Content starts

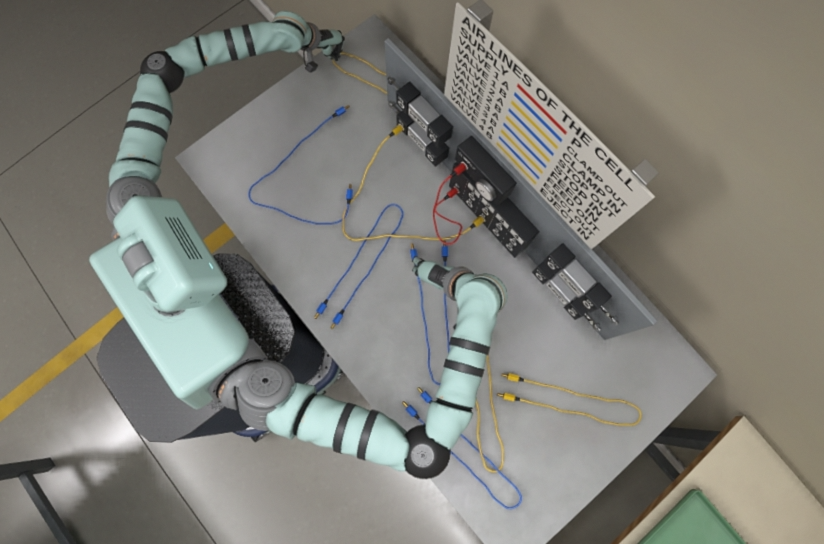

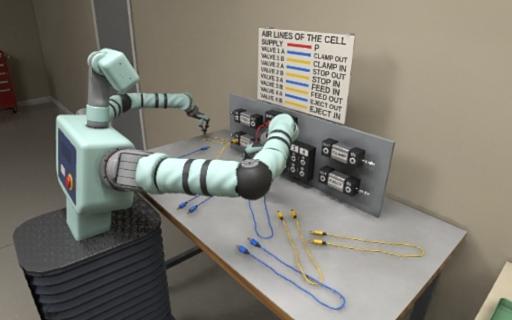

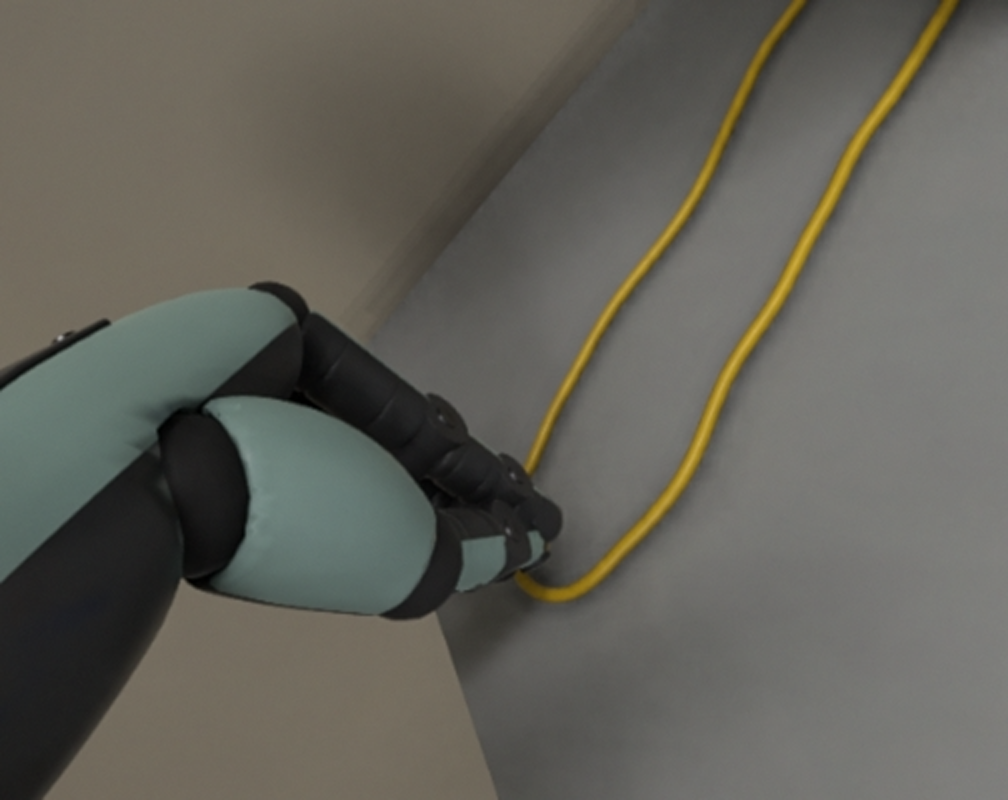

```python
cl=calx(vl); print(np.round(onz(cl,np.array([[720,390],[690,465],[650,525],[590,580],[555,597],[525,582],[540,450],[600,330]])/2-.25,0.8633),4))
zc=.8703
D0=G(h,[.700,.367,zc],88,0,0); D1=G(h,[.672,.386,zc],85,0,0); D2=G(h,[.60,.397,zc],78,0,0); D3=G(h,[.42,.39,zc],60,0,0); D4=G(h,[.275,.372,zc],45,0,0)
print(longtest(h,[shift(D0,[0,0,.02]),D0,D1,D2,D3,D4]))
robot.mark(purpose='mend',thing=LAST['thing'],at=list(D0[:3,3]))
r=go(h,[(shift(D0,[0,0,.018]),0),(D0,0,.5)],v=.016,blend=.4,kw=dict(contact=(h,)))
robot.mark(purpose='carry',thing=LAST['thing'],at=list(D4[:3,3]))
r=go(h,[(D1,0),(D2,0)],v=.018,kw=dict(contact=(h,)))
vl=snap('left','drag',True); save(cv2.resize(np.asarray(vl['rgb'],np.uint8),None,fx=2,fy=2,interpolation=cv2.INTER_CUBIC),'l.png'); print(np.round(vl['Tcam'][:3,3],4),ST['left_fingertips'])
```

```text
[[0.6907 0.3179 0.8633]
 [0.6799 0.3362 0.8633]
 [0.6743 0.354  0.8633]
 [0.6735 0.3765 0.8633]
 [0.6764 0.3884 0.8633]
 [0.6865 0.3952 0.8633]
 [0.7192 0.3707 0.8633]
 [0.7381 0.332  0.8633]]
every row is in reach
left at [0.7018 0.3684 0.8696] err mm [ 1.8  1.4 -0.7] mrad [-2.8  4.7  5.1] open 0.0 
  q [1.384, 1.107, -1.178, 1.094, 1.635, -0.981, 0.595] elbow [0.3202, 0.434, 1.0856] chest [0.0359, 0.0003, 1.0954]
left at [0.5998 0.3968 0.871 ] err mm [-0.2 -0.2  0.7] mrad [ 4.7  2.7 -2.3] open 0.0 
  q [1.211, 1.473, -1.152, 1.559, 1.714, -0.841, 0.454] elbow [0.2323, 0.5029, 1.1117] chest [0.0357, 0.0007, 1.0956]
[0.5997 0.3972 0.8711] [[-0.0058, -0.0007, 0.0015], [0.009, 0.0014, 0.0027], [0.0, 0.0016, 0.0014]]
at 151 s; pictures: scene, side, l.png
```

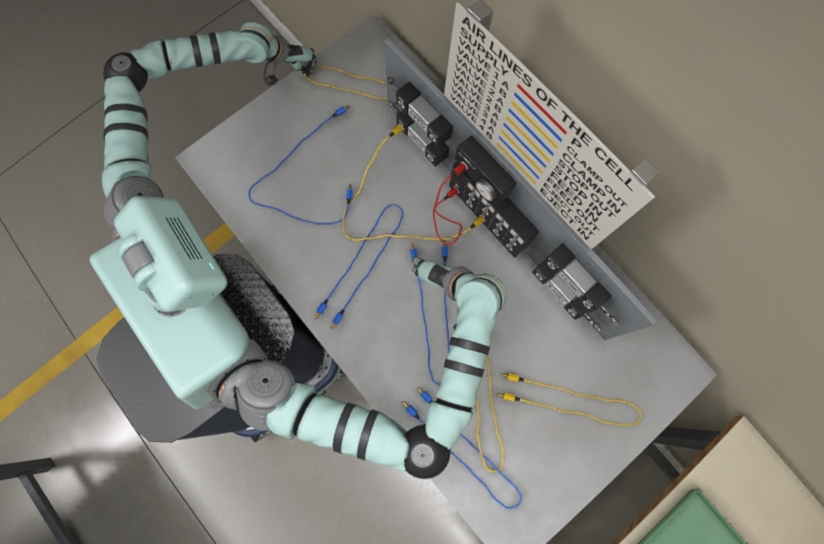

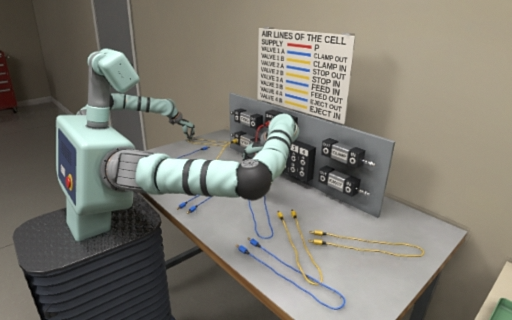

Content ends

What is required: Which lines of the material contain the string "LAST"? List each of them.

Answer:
robot.mark(purpose='mend',thing=LAST['thing'],at=list(D0[:3,3]))
robot.mark(purpose='carry',thing=LAST['thing'],at=list(D4[:3,3]))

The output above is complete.